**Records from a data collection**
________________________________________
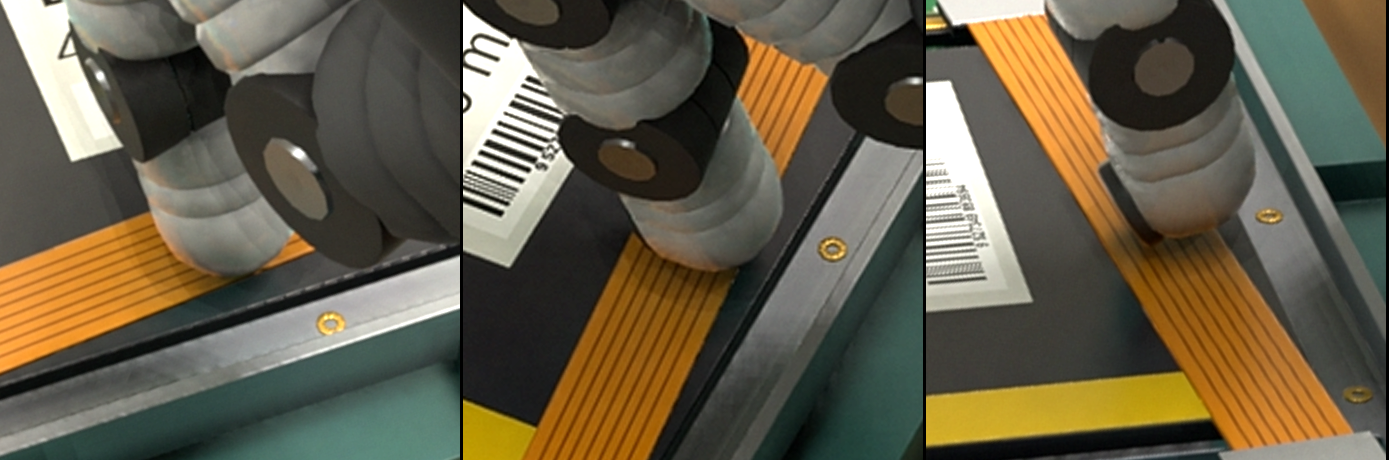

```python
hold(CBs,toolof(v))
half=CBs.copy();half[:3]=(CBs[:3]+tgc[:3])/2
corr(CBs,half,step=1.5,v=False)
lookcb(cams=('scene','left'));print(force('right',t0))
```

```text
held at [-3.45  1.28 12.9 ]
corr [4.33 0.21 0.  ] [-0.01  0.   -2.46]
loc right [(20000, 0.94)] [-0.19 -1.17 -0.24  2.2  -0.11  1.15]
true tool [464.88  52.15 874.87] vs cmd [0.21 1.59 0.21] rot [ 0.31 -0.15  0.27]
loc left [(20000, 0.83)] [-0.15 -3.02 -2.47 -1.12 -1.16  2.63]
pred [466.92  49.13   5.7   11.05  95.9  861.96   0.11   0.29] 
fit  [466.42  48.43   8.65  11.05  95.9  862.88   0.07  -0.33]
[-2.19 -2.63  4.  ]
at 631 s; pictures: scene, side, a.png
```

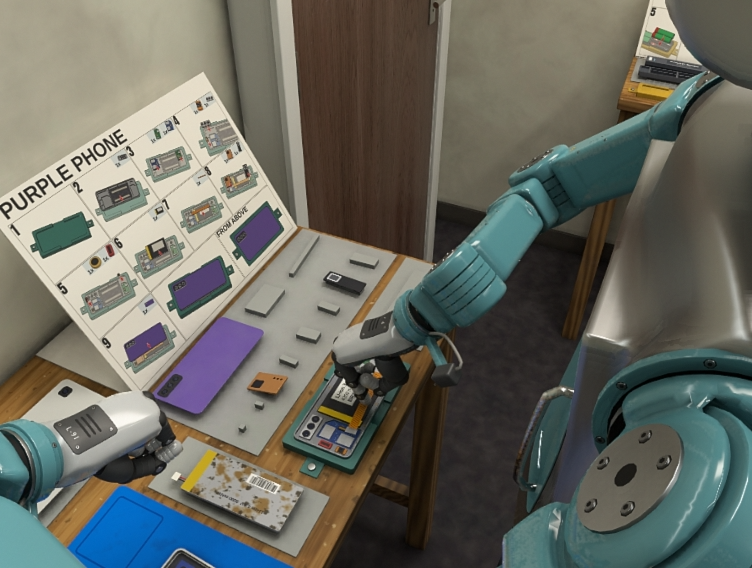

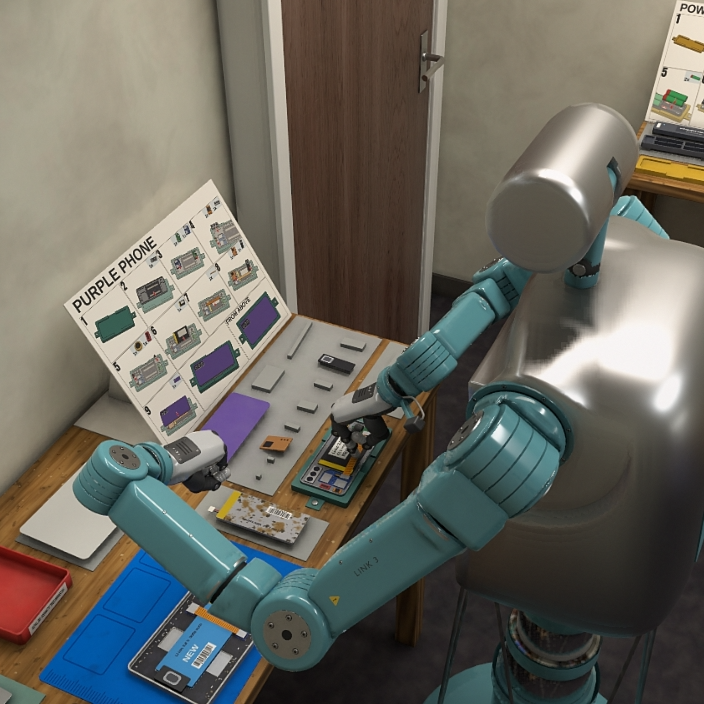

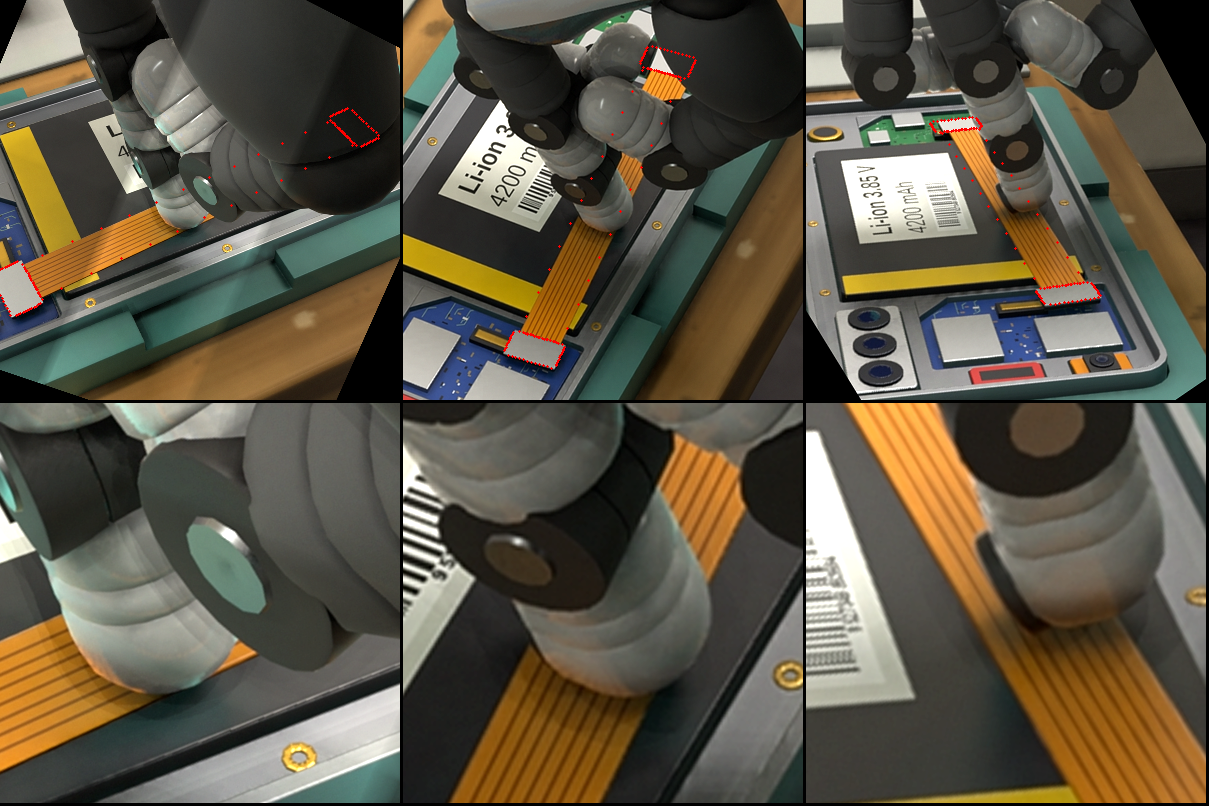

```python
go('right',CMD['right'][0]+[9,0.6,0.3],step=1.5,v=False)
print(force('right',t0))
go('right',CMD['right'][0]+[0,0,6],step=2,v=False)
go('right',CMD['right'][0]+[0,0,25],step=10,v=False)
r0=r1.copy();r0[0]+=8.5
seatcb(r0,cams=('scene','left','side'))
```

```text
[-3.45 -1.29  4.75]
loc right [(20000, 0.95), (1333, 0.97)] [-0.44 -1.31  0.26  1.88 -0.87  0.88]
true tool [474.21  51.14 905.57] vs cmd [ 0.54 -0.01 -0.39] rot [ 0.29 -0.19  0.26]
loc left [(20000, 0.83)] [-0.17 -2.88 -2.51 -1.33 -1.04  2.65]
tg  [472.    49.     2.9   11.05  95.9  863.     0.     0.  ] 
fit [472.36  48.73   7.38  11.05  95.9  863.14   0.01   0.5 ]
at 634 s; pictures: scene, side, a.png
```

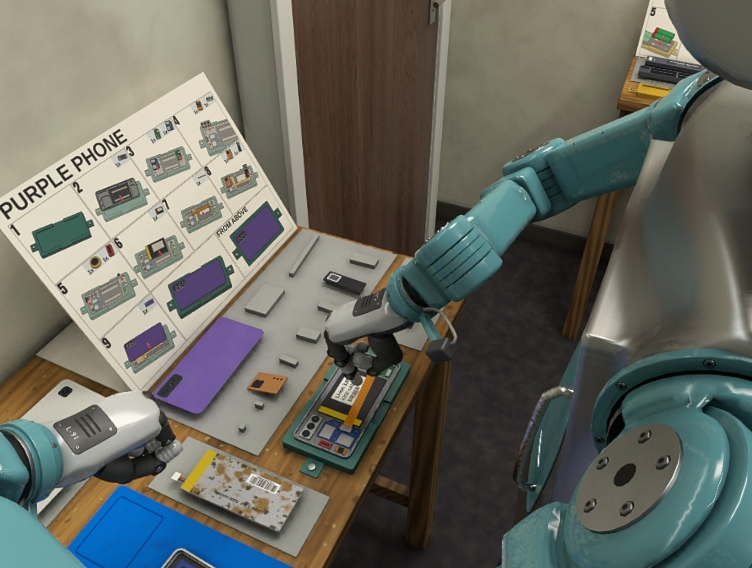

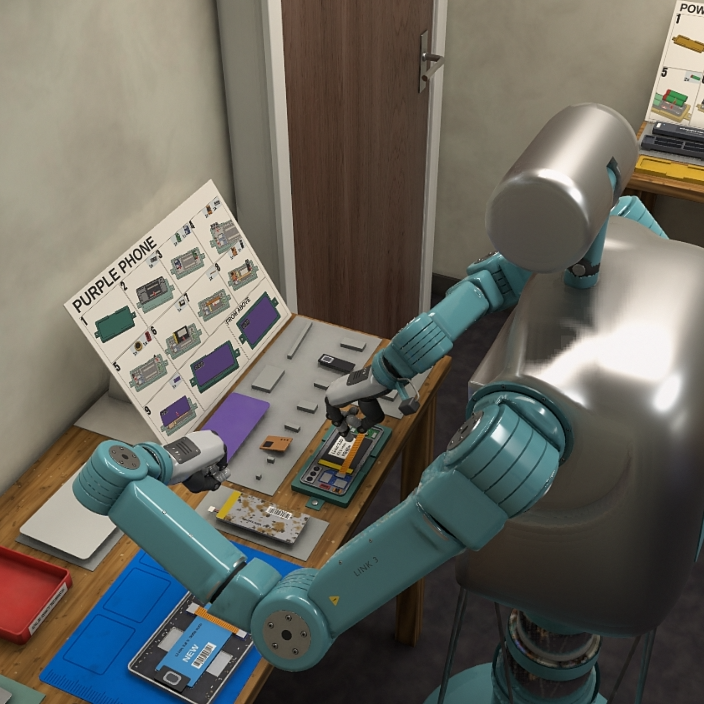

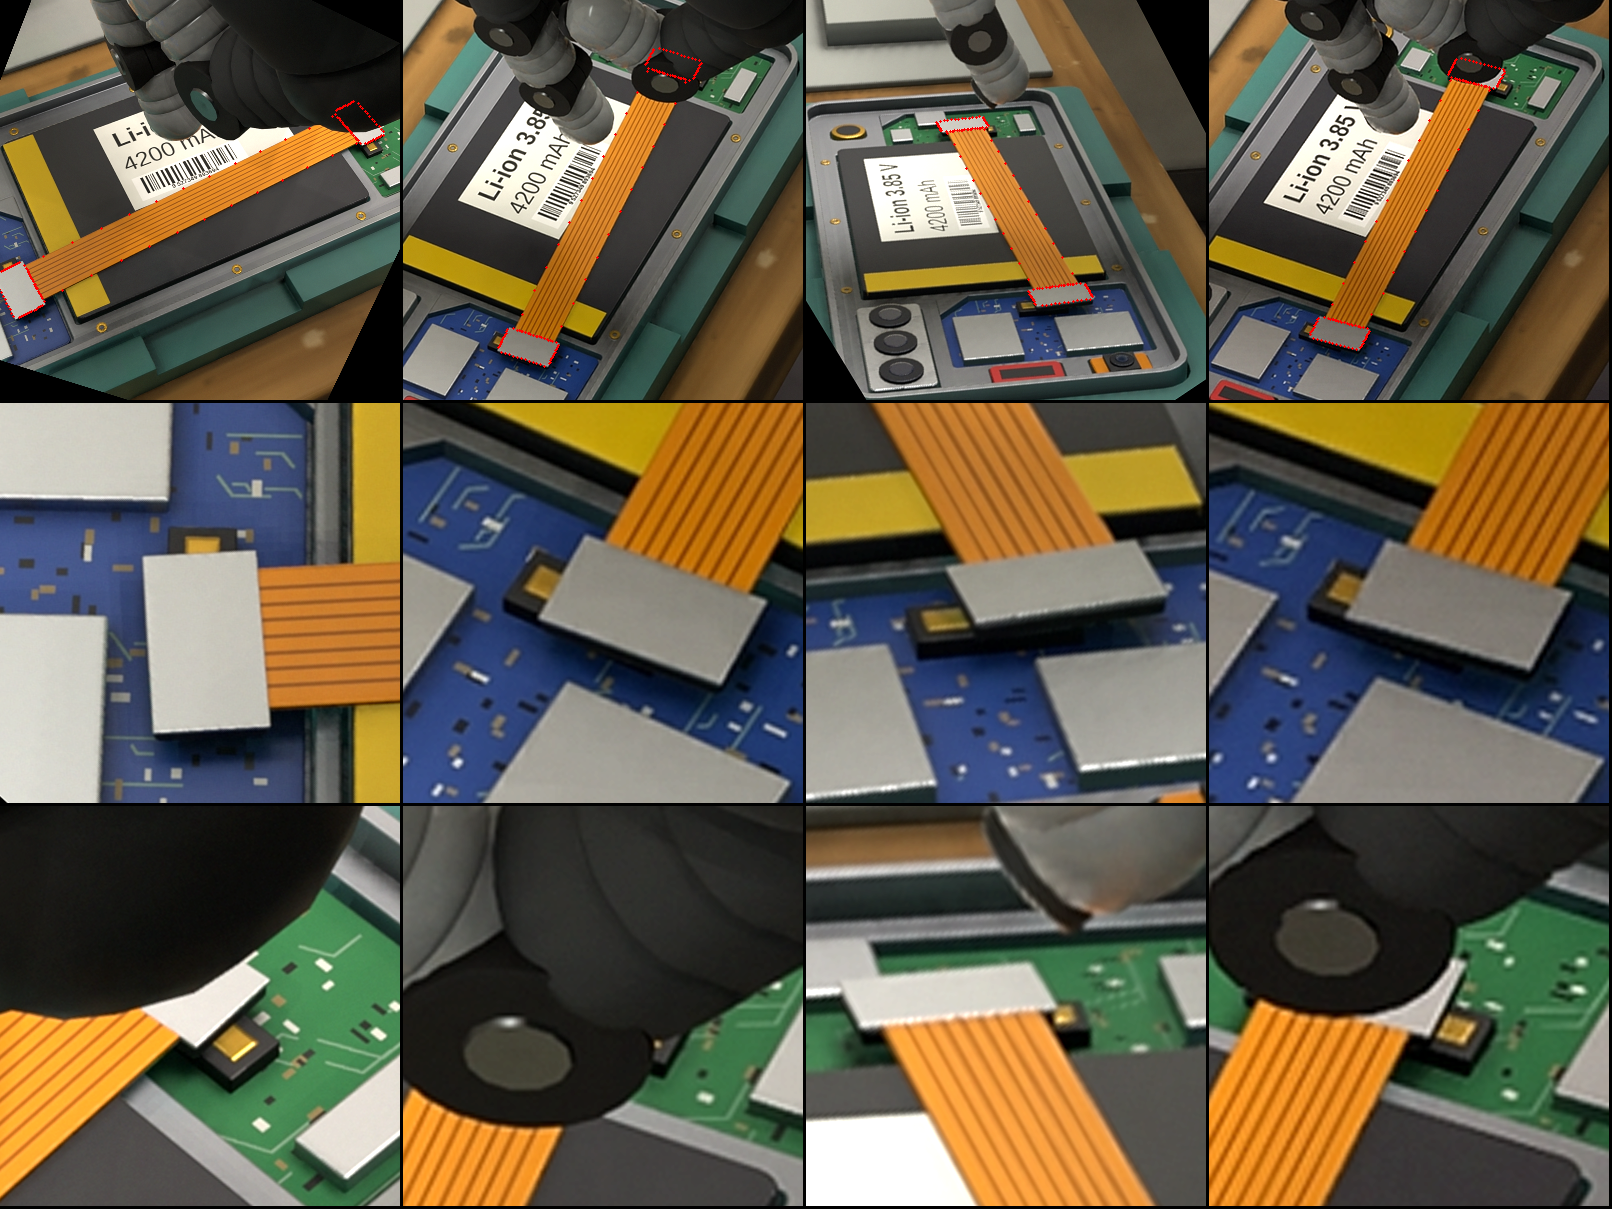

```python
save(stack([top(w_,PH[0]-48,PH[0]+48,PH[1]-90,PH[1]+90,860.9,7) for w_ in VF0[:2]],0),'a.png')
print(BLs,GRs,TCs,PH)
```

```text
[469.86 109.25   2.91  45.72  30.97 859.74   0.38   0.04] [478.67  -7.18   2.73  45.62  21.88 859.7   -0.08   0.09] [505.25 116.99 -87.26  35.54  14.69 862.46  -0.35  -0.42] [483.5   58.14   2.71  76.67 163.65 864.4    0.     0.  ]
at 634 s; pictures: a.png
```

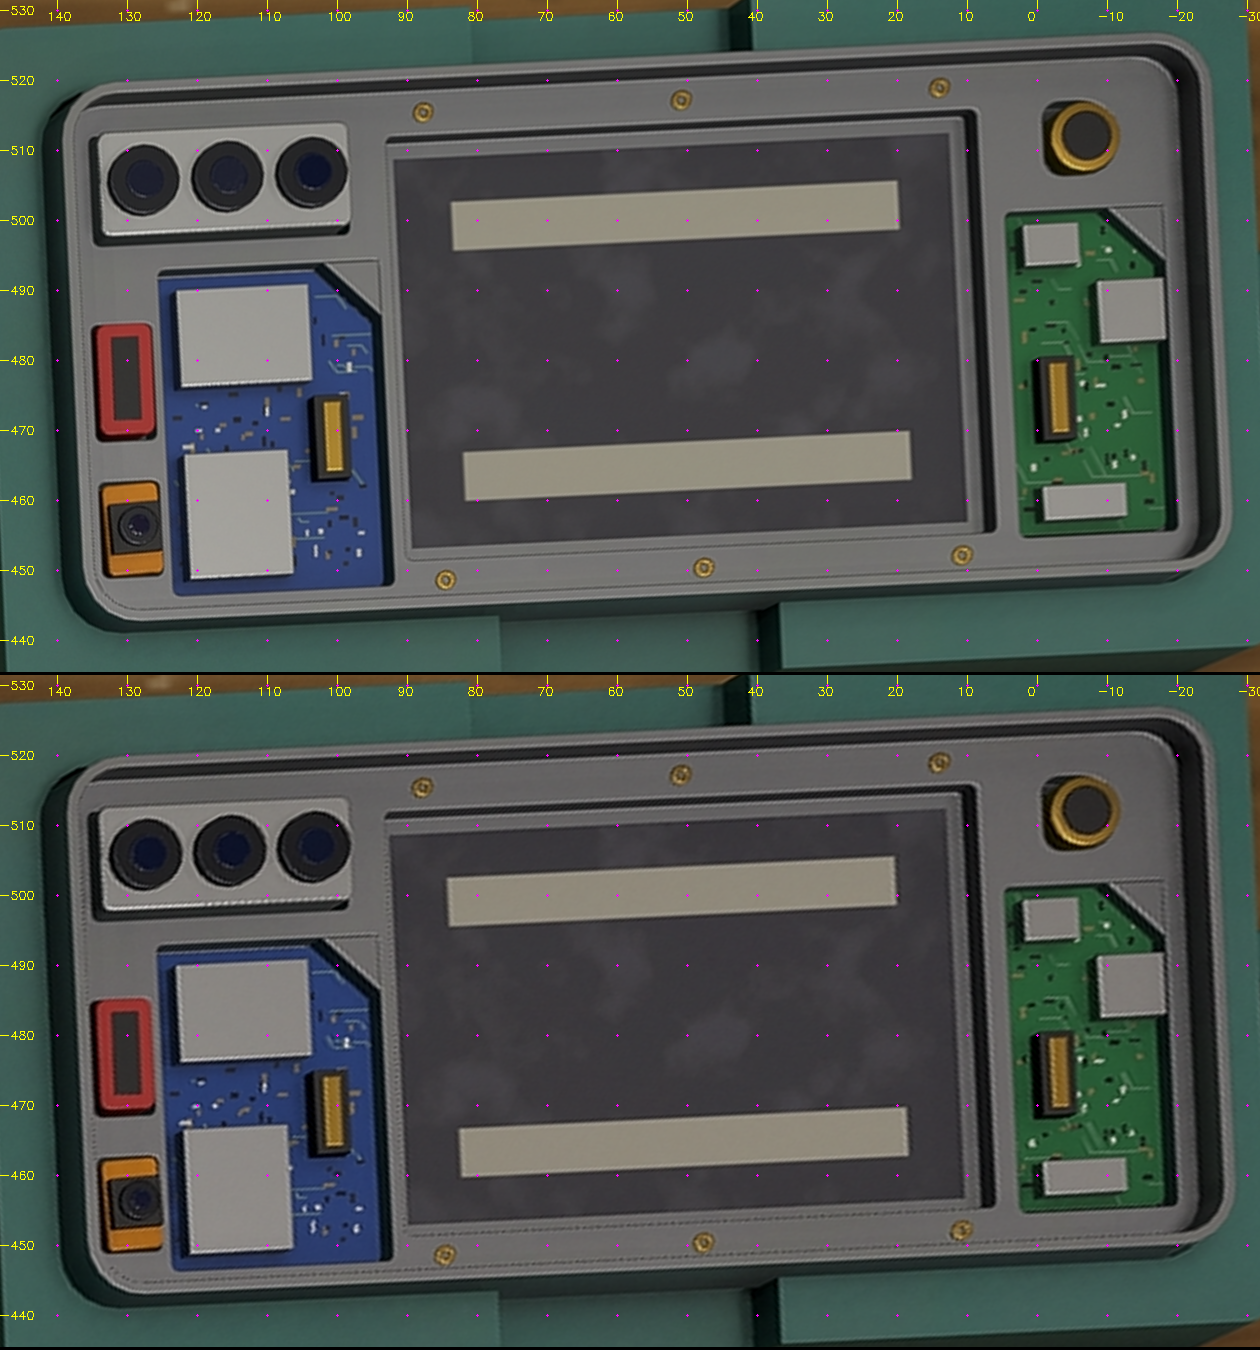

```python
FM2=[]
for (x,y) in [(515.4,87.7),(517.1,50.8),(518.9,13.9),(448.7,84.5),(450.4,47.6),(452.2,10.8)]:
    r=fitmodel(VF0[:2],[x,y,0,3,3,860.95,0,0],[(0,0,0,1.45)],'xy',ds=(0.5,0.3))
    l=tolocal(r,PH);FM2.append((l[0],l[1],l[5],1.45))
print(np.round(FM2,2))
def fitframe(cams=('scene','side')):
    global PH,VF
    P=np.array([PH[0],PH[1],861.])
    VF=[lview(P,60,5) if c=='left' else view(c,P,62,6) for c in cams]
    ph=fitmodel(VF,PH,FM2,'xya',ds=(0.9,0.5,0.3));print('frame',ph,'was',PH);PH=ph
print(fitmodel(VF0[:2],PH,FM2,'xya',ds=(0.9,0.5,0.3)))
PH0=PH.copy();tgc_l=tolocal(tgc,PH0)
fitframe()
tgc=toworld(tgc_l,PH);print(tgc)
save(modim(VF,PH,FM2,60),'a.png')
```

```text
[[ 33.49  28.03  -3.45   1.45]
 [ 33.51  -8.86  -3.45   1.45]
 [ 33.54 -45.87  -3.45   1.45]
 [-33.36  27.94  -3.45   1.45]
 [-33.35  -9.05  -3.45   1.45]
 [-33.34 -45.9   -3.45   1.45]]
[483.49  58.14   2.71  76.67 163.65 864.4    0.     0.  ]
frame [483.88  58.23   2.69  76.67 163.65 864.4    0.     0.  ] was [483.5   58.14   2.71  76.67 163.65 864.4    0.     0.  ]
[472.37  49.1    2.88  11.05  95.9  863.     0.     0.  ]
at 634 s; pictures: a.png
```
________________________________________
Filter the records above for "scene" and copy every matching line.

lookcb(cams=('scene','left'));print(force('right',t0))
at 631 s; pictures: scene, side, a.png
seatcb(r0,cams=('scene','left','side'))
at 634 s; pictures: scene, side, a.png
def fitframe(cams=('scene','side')):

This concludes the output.